Jamie pushes him in the back forcefully and he is now in the hands of Britney. Britney is smaller than the others, but by far the strongest. She clenches her fist and slams it into his face. The blow breaks his nose on the spot and he falls backwards to the asphalt, blood running from it.
“What the…what…who are you?” Billy asks, disoriented, looking from woman to woman.
“We like to call ourselves the Fast and the Furious,” Liz says.
“Yeah, cause I’m fast,” Kim says and kicks Billy in the crotch. He lets out a loud moan in pain.

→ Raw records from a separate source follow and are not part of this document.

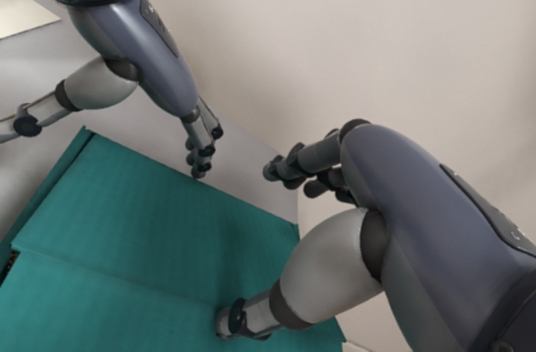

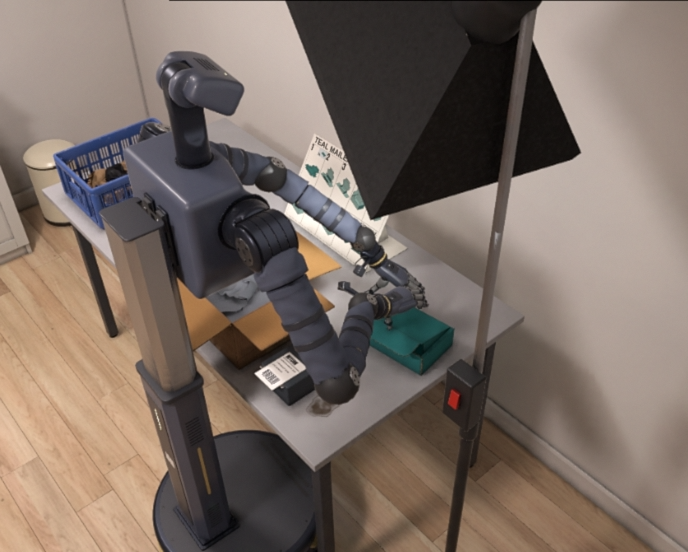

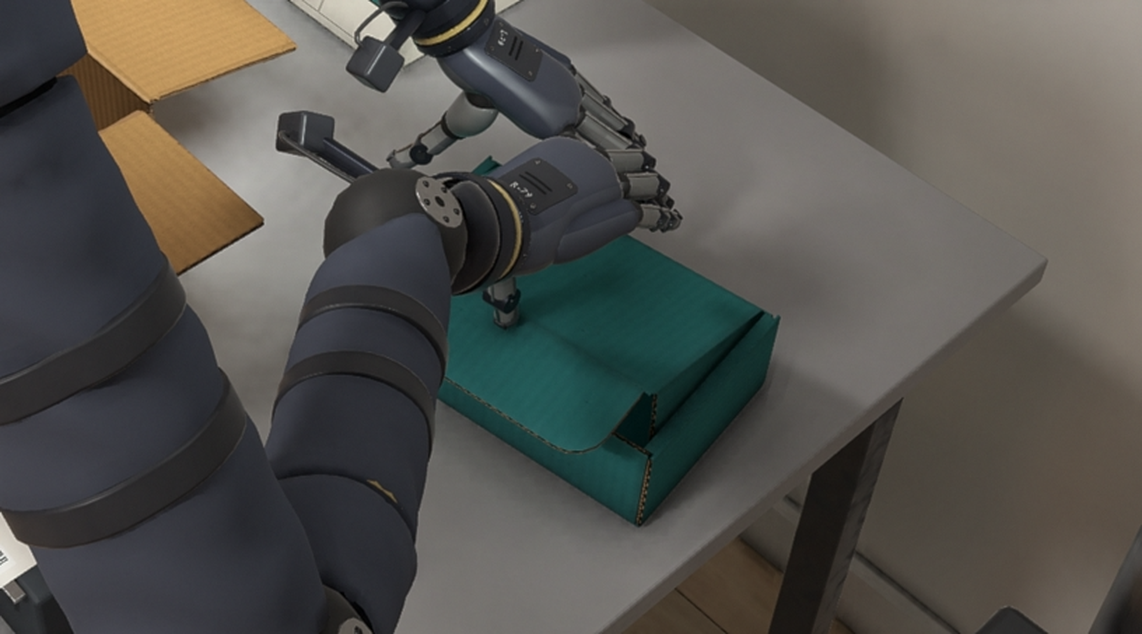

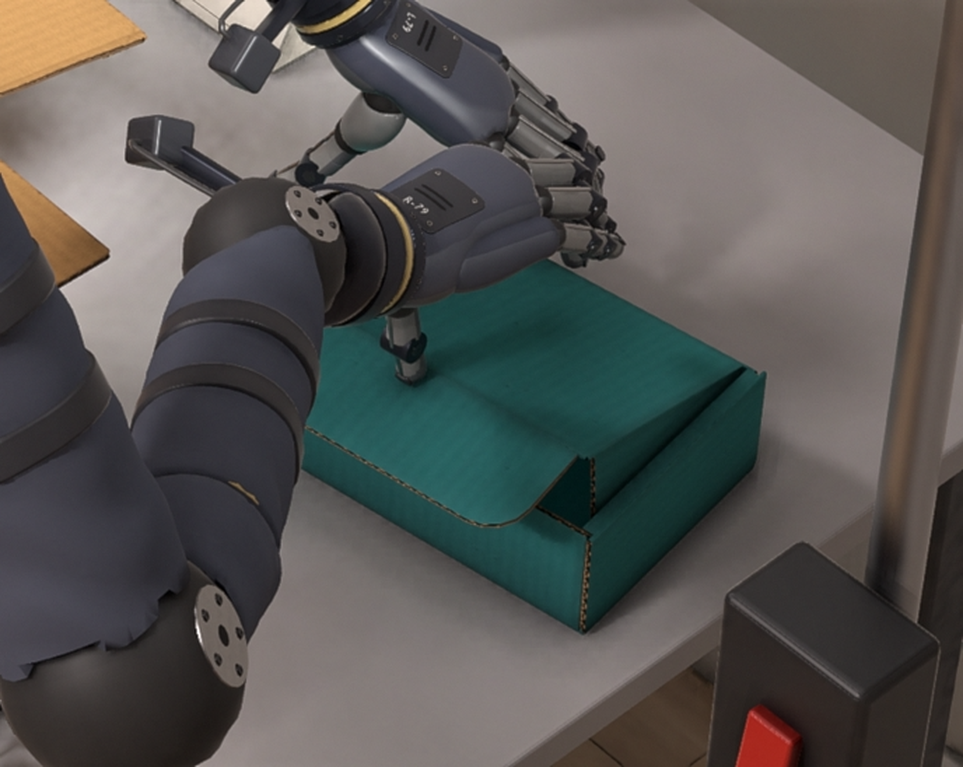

The sound is almost arousing to Liz.
“And I’m furious,” she says, grabbing him by the hair and pulling his head back. She looks him in the eyes. She loves watching them squirm, the little suckers. Just like she loved it back in Afghan when she interrogated the Haji.
Haji is the name they call anyone of Arab decent, or even of a brownish skin tone. She remembers vividly the first time they brought one in. It was the day after she had lost a good friend to an IED, a roadside bomb that detonated and killed everyone in the truck in front of her. They searched for those suckers all night, and finally, the next morning they brought in three. Boy, she kicked that sucker till he could no longer move. Hell, they all did it. All of them let out their frustrations. Losing three good soldiers like that made them furious. Liz was still furious. Well, to be frank, she has been furious all of her life.
Everybody around her knows that.
Liz laughs when she hears Billy’s whimper, then uses two fingers to poke his eyes forcefully. Billy screams.
“My eyes, my eyes!”
Liz lets go of his hair and looks at her girls. They are all about to burst in anticipation. She opens the door to the car, where Jamie has placed a couple of bottles of vodka to keep them going all night. She lets out a loud howl like a wolf, the girls chiming in, then lifts Billy the Kid up and throws him in the back of the Jeep.